When OWC editions weren’t available, I usually sourced Elek editions from the 1950s because I like their bizarre cover art.

Anyway here they all are, with links to my reviews:

  1. La Fortune des Rougon (1871), The Fortune of the Rougons, translated by Brian Nixon, OWC, 2012
  2. Son Excellence Eugène Rougon (1876), His Excellence Eugene Rougon, translated by Ernest Alfred Vizetelly, Delphi Classics.

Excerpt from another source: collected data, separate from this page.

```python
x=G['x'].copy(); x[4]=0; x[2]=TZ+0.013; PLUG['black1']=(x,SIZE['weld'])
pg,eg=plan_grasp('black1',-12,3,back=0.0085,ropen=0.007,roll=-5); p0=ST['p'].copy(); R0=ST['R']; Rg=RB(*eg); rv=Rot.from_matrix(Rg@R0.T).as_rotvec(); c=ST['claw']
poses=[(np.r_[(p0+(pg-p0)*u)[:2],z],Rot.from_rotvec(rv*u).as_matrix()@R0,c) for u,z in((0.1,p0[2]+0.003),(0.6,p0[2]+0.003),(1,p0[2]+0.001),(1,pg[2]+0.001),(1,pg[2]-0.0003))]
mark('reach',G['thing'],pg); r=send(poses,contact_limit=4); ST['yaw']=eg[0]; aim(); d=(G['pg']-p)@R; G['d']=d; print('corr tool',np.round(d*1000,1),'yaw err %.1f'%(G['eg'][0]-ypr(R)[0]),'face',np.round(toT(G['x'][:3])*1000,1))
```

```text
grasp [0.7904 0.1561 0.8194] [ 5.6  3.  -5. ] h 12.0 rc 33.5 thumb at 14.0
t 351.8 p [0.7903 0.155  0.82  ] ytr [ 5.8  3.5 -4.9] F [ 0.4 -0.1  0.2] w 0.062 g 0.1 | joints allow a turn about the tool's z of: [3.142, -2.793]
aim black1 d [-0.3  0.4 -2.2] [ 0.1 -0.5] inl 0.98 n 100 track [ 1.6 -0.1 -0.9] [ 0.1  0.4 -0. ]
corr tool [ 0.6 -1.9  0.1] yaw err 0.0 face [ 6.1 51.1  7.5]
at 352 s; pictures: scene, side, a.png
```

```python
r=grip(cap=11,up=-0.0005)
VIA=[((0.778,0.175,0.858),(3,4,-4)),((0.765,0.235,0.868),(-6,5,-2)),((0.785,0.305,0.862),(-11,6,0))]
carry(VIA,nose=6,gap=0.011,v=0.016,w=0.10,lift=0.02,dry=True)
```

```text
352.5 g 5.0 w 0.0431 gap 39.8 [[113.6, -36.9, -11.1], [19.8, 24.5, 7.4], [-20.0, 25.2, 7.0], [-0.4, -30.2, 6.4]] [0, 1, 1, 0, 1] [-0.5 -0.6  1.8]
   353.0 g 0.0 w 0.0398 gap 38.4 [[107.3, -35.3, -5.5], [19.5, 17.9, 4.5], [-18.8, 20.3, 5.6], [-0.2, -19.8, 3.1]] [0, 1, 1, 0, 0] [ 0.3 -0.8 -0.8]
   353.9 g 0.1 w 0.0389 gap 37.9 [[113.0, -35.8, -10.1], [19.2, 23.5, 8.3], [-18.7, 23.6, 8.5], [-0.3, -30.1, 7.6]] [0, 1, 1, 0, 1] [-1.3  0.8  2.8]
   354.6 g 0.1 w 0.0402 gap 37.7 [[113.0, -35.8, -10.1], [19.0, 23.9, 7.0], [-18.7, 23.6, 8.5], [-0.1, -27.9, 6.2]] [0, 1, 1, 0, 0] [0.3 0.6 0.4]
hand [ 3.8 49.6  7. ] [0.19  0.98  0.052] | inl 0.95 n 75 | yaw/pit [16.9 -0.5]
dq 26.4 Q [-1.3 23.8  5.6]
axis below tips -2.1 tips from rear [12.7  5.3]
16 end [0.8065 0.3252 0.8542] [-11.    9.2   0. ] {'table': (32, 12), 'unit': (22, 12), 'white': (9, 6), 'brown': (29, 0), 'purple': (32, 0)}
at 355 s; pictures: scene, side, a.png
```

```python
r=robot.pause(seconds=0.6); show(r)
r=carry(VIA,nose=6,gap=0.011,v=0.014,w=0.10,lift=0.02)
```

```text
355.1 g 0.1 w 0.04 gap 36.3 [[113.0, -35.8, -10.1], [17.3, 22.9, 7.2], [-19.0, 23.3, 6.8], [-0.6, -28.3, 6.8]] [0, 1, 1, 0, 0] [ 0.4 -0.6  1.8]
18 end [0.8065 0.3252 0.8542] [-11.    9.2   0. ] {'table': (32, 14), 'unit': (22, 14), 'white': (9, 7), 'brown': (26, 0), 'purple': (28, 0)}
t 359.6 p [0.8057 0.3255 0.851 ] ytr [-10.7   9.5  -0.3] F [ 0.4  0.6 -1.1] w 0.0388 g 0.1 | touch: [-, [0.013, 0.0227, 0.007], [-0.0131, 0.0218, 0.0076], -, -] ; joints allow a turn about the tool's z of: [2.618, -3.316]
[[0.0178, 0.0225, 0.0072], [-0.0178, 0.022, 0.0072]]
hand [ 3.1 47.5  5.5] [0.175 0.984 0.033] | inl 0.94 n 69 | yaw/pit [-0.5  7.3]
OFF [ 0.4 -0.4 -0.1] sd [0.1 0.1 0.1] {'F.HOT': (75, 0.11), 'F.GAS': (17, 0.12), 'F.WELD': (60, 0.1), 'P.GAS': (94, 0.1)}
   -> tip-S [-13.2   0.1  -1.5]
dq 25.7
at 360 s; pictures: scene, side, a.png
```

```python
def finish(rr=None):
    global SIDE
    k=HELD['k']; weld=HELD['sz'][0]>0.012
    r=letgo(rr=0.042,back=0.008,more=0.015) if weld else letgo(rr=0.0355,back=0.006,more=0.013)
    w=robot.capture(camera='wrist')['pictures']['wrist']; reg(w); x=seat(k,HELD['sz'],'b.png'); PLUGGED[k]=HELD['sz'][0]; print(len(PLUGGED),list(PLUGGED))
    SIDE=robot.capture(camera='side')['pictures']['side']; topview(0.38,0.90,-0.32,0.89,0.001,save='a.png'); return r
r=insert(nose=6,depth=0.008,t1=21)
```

Kindle Edition, 2012.
  3. La Curée (1871-2), The Kill, translated by Brian Nelson, OWC, 2004, reissued 2008
  4. L’Argent (1891), Money, translated by Valerie Minogue, OWC, 2014
  5. Le Rêve (1888), The Dream, translated by Andrew Brown, Hesperus Classics, 2005
  6. La Conquête de Plassans (1874), The Conquest of Plassans, translated by Helen Constantine, OWC, 2014
  7. Pot-Bouille (1882), Pot Luck, translated by Brian Nelson, OWC, 2009
  8. Au Bonheur des Dames (1883), The Ladies’ Paradise, translated Brian Nelson, OWC, 2012
  9. La Faute de l’Abbé Mouret (1875), The Sin of Father Mouret, translated by Sandy Petrey, Prentice-Hall, 1969
  10. Une Page d’amour (1878), A Love Affair, translated by Jean Stewart, Elek Books, 1957
  11. Le Ventre de Paris (1873), The Belly of Paris, translated by Brian Nelson, OWC, 2009
  12. La Joie de vivre (1884), Zest for Life, translated by Jean Stewart, Elek Books, 1955
  13. L’Assommoir (1877), The Dram Shop, translated by Margaret Mauldon, OWC, 2009
  14. L’Œuvre (1886), The Masterpiece, translated by Thomas Walton, OWC, 2006
  15. La Bête humaine (1890), The Beast in Man, translated Roger Pearson,  OWC, 1999, reissued 2009
  16. Germinal (1885), translated L.W. Tancock, Penguin Classics, 1969 (There is an OWC edition of this, but I didn’t have it when I read the novel).
  17. Nana (1880), Nana, translated by Douglas Parmée, OWC, 2009
  18. La Terre (1887), Earth, translated by Brian Nelson & Julie Rose, OWC, 2016
  19. La Débâcle (1892), The Debacle, translated by Elinor Dorday, OWC, 2000
  20. Le Docteur Pascal (1893), Doctor Pascal, translated by Mary Jane Serrano (1898), Kindle Edition.

PS I read Thérèse Raquin too, while I was waiting on one of the books to arrive from overseas.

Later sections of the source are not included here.